Олег Верещагин - Будьте бдительны! Сборник рассказов
В оккупации России официально участвуют 11 стран НАТО, выставившие контингенты общей численностью около семисот тысяч человек. Сюда же следует добавить около трёхсот тысяч солдат из 22 стран миссии ООН «Свободу России» и более двухсот тысяч наёмников, официально работающих на частные компании. Общие потери оккупационных сил на конец лета составили не менее 150 тысяч человек убитыми, 40 тысяч пропавшими без вести, 370 тысяч ранеными.
На оккупированной территории России действуют не менее 300 партизанских отрядов разной политической ориентации общей численностью не менее 45 тысяч бойцов.
* * *С утра лил совершенно уже осенний дождь, тучи сплошняком затянули небо. Было ещё темно — не больше четырёх утра. Пионерские курьеры изо всех семи отрядов на велосипедах мокли под козырьком у входа в подвальное помещение — редакцию «Русского знамени». То один, то другой, получая пачку свежих, только что отпечатанных номеров, совал её в непромокаемую, сумку, вскакивал на велосипед и с шуршанием катил по разбитому мокрому асфальту…
* * *Верещагину давно хотелось узнать — играет Басаргин в белогвардейского штабс-капитана или правда себя так ощущает? Впрочем, сейчас это было малоинтересно — Игорь пел очень хорошо, и Шушков отлично подыгрывал…

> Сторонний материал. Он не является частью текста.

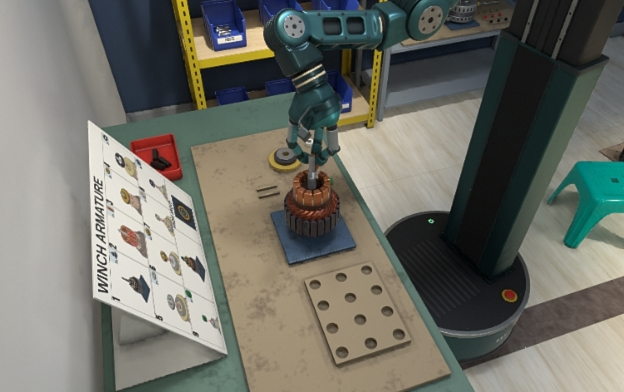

— Всё что сбудется — не забудется…
Всё что вспомнится — не исполнится…
Так о чём же ты плачешь, красавица?
Или мне это просто чудится?
Практически в полном составе дружина собралась в подземном переходе. Да, в полном составе, подумал надсотник удовлетворённо. 311 человек — почти штат. Это не июнь, когда я не знал, как сто человек растянуть на оборону для пятисот! Правда, пришла другая мысль: от тех, с кем он начинал тогда — тут едва четыре десятка. Остальные…
Верещагин тряхнул головой. Посмотрел на своих командиров сотен.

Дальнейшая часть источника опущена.